- From: Gavin Nicol <gtn@ebt.com>
- Date: Thu, 8 Aug 1996 02:23:45 GMT
- To: papresco@calum.csclub.uwaterloo.ca
- CC: marc@ckm.ucsf.edu, www-html@w3.org, www-style@w3.org
I don't know if any of you remember my SPAM DTD: <!DOCTYPE spam [ <!ELEMENT spam - - (#PCDATA|SPAM)*> <!ATTLIST spam ID ID #IMPLIED RID IDREF #IMPLIED CLASS CDATA #IMPLIED> ]> <SPAM CLASS="DOCUMENT"> <SPAM CLASS="CHAPTER"> <SPAM CLASS="TITLE">This is a title</SPAM> <SPAM CLASS="P">This is a paragraph</SPAM> </SPAM> </SPAM> I often use this when teaching people about DTD design and what is good markup. This DTD has uses, but I think we all agree that this is *not* the best way to markup important documents.

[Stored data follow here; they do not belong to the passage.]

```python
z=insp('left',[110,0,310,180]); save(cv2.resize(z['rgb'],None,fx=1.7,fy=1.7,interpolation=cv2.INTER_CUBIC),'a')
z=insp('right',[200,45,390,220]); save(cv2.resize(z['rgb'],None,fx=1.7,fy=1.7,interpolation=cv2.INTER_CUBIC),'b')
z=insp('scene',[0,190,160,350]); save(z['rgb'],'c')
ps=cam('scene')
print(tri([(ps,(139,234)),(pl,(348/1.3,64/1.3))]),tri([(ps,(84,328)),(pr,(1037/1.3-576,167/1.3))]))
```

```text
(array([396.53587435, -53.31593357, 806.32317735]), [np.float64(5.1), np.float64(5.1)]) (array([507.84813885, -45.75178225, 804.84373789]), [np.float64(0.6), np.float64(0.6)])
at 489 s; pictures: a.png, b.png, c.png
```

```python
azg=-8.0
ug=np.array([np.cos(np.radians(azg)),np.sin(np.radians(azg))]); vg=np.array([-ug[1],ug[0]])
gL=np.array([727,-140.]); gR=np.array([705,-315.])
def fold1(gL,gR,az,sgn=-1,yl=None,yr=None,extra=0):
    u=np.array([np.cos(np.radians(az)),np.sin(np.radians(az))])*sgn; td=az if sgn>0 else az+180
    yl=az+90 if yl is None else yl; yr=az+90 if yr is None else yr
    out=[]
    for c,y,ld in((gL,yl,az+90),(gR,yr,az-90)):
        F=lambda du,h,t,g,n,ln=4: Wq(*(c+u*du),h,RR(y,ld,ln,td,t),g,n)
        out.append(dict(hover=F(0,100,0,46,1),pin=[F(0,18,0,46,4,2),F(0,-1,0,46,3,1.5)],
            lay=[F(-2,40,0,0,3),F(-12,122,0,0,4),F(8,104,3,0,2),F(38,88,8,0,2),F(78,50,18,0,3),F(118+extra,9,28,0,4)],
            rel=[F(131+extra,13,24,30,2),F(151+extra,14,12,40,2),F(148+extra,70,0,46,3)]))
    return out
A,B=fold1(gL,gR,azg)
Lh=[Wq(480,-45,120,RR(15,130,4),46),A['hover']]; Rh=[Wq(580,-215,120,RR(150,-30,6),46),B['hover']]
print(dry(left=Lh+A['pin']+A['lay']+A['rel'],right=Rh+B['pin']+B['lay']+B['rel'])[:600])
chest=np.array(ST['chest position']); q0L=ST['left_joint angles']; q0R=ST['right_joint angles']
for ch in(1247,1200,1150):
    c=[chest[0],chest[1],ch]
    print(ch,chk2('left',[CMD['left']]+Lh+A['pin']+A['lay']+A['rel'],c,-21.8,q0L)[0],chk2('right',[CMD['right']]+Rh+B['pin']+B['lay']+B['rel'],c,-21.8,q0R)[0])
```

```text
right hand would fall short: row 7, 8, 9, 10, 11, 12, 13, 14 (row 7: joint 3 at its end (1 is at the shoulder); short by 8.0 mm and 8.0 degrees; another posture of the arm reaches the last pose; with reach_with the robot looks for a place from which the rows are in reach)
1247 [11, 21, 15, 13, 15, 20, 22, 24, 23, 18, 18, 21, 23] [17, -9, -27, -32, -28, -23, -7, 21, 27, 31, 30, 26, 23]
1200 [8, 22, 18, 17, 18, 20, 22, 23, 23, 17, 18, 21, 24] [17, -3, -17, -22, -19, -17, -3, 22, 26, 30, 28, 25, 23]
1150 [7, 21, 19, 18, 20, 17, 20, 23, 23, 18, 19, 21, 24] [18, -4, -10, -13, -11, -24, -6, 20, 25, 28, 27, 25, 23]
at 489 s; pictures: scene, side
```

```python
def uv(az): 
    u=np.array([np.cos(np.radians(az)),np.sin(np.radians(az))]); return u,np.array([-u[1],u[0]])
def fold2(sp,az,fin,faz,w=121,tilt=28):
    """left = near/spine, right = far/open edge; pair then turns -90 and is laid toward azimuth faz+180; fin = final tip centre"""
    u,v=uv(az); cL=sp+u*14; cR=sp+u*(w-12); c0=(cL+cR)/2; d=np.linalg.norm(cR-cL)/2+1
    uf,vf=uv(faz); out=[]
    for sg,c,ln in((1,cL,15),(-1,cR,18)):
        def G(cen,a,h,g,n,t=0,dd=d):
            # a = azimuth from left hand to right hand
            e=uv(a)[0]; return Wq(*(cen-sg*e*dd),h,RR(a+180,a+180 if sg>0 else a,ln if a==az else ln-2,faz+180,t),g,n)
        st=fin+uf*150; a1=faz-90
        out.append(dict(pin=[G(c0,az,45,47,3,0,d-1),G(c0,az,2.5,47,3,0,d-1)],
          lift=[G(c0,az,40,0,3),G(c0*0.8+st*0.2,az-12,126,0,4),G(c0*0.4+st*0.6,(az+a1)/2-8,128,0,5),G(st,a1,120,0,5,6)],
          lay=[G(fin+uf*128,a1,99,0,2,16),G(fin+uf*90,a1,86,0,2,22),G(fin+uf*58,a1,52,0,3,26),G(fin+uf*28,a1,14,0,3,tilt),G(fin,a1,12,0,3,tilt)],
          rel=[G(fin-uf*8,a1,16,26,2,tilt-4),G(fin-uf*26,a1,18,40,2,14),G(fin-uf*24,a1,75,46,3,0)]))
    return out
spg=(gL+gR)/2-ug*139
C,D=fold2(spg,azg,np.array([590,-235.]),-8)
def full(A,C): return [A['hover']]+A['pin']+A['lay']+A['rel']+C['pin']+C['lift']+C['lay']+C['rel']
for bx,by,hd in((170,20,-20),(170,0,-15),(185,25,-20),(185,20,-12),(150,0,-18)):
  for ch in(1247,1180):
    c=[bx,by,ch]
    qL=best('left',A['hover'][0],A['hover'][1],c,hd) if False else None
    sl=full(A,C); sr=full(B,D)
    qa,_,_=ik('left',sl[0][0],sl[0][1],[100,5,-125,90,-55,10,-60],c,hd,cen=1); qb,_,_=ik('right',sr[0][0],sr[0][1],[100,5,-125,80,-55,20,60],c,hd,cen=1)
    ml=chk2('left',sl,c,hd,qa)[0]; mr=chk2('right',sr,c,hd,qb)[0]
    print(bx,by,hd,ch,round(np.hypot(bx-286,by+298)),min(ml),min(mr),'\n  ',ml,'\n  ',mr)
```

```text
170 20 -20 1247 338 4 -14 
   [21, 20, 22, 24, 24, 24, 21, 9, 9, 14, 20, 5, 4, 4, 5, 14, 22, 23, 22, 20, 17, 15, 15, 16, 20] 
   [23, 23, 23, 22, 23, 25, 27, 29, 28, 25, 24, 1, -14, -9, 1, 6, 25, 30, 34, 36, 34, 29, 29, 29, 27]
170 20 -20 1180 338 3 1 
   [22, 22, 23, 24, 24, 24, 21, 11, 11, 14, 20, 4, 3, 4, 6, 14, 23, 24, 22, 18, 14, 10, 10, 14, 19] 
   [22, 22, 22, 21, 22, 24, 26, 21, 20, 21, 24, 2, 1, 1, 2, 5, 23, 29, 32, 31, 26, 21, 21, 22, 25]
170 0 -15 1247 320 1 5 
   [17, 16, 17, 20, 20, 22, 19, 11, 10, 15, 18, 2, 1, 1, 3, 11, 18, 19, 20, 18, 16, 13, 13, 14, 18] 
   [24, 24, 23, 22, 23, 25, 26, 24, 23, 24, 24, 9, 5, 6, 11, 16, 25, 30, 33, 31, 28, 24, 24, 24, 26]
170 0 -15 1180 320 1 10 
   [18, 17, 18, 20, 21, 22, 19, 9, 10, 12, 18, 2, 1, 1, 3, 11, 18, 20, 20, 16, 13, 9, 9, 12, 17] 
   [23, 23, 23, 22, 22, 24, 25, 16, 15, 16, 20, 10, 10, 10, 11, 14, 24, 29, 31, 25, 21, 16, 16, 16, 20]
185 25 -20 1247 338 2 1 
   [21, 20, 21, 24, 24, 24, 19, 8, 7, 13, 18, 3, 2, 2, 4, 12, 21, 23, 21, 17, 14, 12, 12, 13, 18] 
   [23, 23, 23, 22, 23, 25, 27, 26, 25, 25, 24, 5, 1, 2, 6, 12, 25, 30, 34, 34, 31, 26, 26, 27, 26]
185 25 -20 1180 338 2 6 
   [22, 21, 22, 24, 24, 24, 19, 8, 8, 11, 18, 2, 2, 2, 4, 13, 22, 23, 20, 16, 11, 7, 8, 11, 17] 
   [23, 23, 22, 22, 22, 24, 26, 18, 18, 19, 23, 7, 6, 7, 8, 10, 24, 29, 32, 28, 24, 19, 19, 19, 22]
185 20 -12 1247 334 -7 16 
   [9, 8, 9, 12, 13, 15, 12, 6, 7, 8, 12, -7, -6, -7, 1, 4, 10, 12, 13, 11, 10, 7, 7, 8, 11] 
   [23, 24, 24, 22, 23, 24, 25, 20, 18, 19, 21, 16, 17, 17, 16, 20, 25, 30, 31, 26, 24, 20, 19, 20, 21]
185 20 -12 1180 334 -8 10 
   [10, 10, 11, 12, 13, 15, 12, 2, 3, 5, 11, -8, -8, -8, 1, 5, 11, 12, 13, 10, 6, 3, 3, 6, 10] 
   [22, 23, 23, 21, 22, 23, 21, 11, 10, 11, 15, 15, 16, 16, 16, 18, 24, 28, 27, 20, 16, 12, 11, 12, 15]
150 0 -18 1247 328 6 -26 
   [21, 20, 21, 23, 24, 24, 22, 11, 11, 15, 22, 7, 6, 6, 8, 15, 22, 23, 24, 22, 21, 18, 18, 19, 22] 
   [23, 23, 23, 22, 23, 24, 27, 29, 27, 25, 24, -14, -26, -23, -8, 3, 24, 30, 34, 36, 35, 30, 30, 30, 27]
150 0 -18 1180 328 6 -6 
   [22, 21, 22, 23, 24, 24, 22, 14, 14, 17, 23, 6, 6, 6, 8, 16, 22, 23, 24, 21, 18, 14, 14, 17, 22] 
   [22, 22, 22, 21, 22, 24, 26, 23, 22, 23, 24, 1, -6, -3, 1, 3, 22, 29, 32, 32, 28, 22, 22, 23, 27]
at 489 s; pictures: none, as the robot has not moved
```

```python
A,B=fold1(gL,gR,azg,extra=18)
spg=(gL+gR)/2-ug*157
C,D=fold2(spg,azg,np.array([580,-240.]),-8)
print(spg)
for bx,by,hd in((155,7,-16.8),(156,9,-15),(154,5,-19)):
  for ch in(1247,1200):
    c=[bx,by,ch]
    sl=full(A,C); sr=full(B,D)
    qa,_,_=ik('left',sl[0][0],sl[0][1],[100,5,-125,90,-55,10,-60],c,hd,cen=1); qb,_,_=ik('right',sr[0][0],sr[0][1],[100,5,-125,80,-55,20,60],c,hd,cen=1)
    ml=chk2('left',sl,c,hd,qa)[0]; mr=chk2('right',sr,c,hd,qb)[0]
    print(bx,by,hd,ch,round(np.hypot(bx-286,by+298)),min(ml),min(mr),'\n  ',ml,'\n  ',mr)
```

The point with this DTD is that you can represent the structural, and presentational markup in a very large number of ways. At the purest level, the information structures represented are the same, or at least contain the same amount of information (ie. you can translate between them, though in practise, it may be non-trivial to do so). The real point of good markup is to <EMPH>select the data representation most appropriate for the task at hand</EMP>, and as people, and needs differ greatly, the choice of representation should be in the hands of people creating the documents. People snickered when I suggested last year in Boston that tag explosion might just be the best thing that could ever happen to the WWW. My point was that a single DTD, combined with a simple stylesheet language like CSS, can never meet the needs of *all* WWW users. As Jeff Yemin and others have pointed out, that road just leads to the tag set becoming static, and the stylesheet language being extended over and over again. The bottom line for my thought on HTML is that SGML must come to the WWW. However, I think that *full* SGML is probably too much burden on browser writers (ie. even though James Clark has an excellent parser, I'd hate to have to require that all browsers use it). This is the reason why I have suggested that the WWW support something like the TEI subset, which offers a great deal of functionality, *and* can be implemented using yacc and flex. Even if TEI is not used, the W3C should perhaps come up with an *application profile* for SGML, that restricts it to something like minimal SGML with an extended character repertoire, and removing some of the hairier peices (for example, some of the silliness with marked sections and entities).